XFEM based seismic potential failure mode analysis of concrete gravity dam–water–foundation systems through incremental dynamic analysis

Abstract

As revealed by the structural damage of concrete dams (e.g. Hsinfengkiang, Koyna, Sefid-Rud) arising in recent earthquakes, cracking damage would probably occur inside concrete dams when subjected to strong ground motions. This phenomenon is caused by the low tensile resistance of concrete. Research on the cracking damage process and failure modes of concrete gravity dams subjected to strong earthquakes is crucial to a reasonable assessment of the seismic safety of dams. In this paper, the extended finite element method (XFEM) is presented to describe the crack propagation within concrete gravity dams subjected to earthquake loads.
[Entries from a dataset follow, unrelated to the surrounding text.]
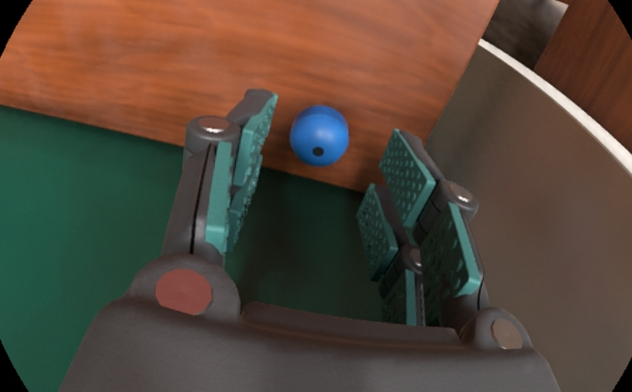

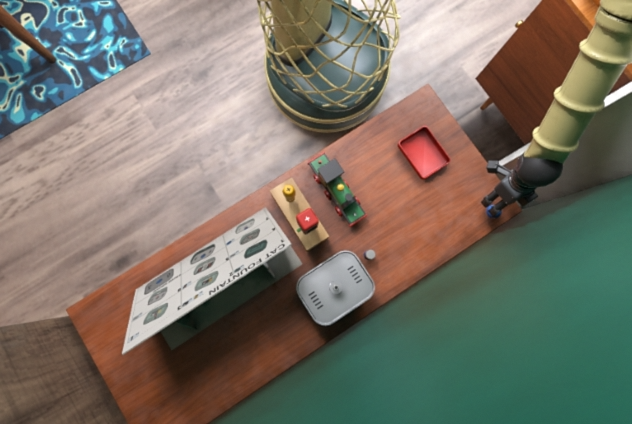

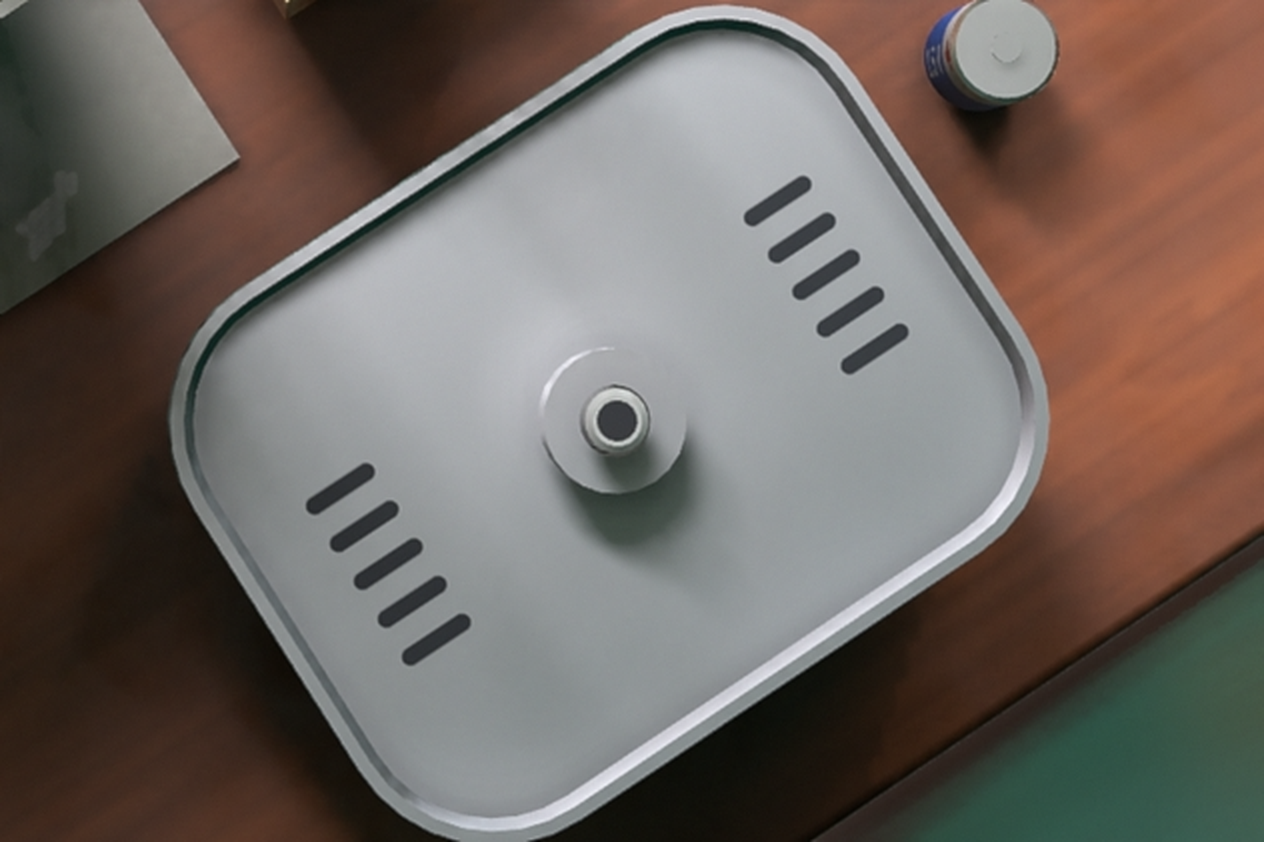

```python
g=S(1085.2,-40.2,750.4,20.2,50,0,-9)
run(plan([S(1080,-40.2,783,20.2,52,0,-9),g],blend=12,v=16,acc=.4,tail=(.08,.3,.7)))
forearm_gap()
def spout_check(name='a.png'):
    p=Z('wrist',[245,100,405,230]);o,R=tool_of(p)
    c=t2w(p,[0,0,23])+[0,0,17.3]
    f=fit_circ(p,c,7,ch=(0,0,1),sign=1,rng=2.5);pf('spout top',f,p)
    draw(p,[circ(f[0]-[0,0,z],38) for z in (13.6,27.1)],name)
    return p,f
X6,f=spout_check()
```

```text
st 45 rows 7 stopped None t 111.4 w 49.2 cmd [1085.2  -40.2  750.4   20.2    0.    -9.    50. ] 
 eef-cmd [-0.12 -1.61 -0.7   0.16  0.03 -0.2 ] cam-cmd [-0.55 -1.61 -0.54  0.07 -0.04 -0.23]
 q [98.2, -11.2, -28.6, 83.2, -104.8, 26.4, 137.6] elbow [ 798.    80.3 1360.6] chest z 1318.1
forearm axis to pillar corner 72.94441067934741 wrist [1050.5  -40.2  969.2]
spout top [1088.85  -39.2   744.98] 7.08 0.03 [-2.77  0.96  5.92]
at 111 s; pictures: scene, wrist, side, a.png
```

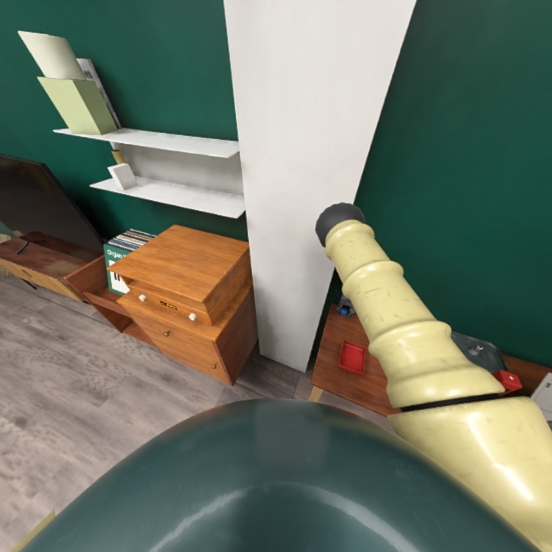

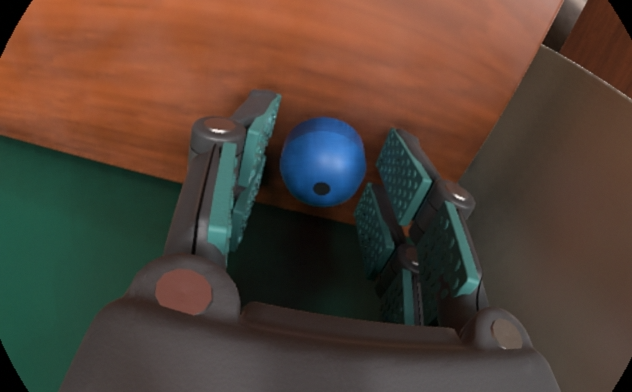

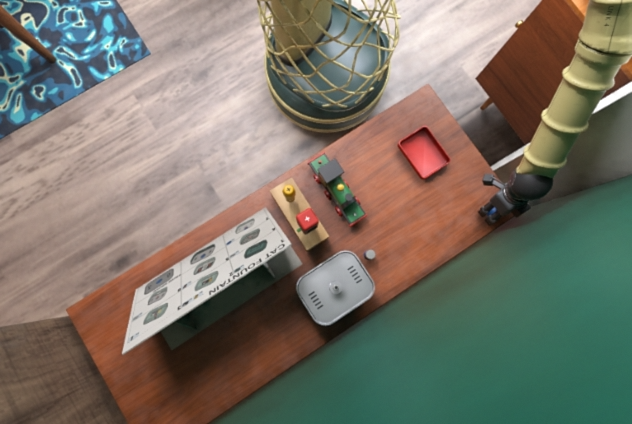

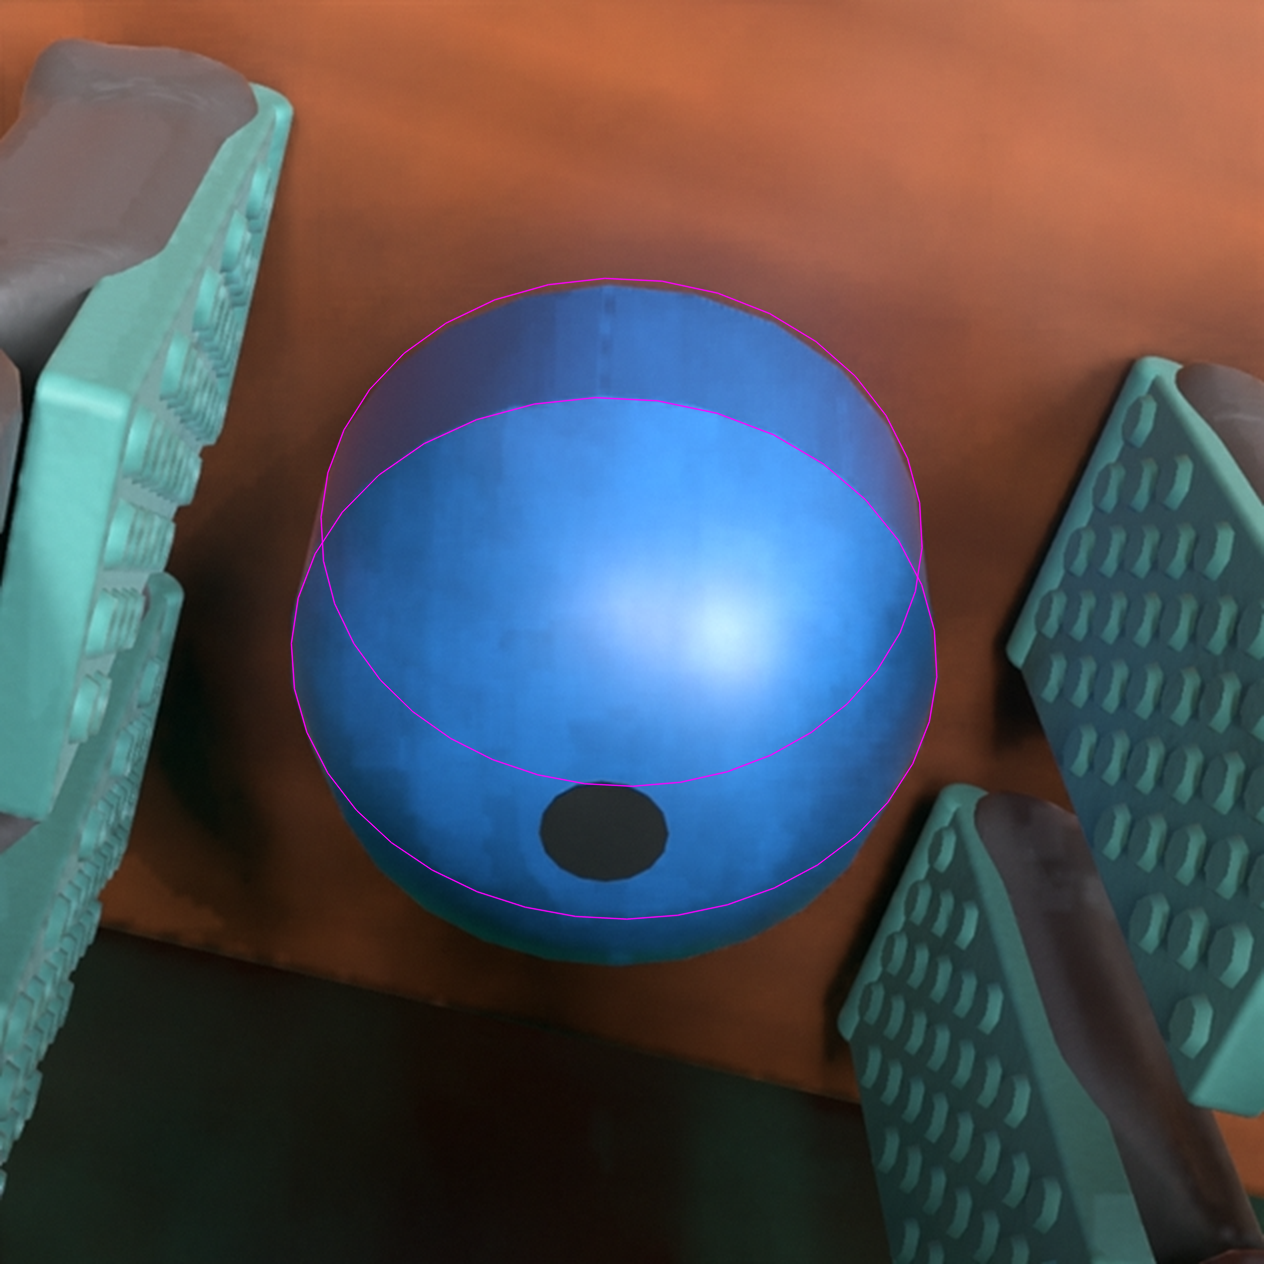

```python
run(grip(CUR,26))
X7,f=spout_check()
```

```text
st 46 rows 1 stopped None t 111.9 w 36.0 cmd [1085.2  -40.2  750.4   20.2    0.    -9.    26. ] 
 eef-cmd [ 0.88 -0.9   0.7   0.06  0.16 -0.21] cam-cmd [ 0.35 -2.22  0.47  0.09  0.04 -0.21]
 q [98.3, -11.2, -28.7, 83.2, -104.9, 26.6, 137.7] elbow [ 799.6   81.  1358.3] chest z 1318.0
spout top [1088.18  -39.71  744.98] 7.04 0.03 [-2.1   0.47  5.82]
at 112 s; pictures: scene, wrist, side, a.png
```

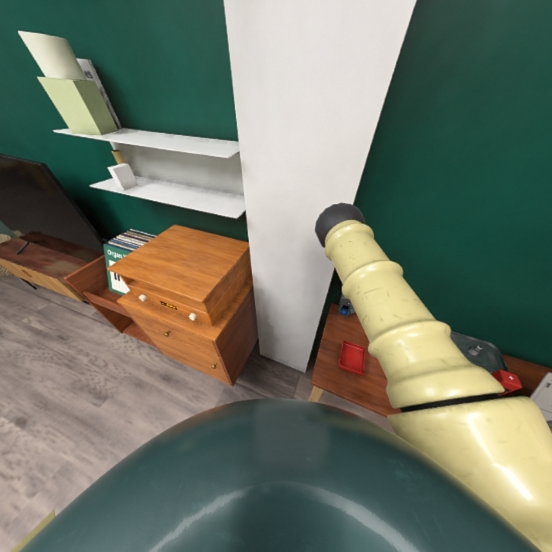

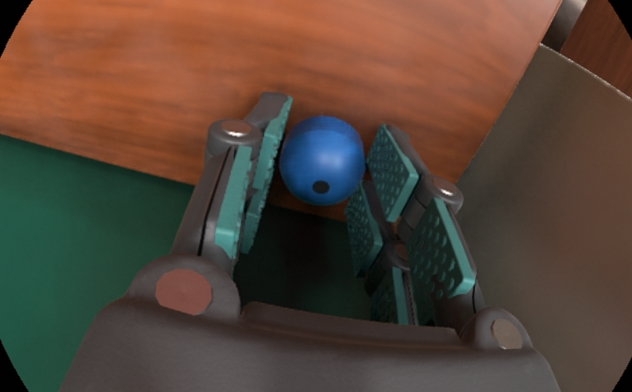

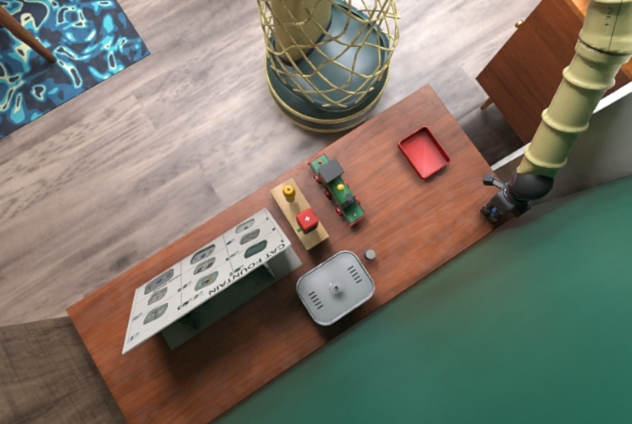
Moreover, the interaction between the impounded water and the dam–foundation system is explicitly taken into account by modeling the reservoir water with two-dimensional fluid finite elements in the Lagrangian formulation. In order to validate the proposed algorithm, seismic crack analysis is performed to investigate the failure modes of the Koyna dam–reservoir–foundation system under the 1967 Koyna earthquake. It shows that the cracking damage profile obtained from the proposed XFEM framework agrees well with that reported in the literature. With the validated algorithm, we further apply it to study the potential failure modes of the Guandi concrete gravity dam. Seismic cracking response of concrete gravity dams considering the effects of the dam–reservoir–foundation interaction is obtained through the incremental dynamic analysis (IDA) based XFEM. 40 as-recorded accelerograms with each scaled to 8 increasing intensity levels are selected in this study. Based on the 320 numerical simulation results, typical failure processes and five potential failure modes of concrete gravity dams under the selected database of strong earthquake ground motions are presented.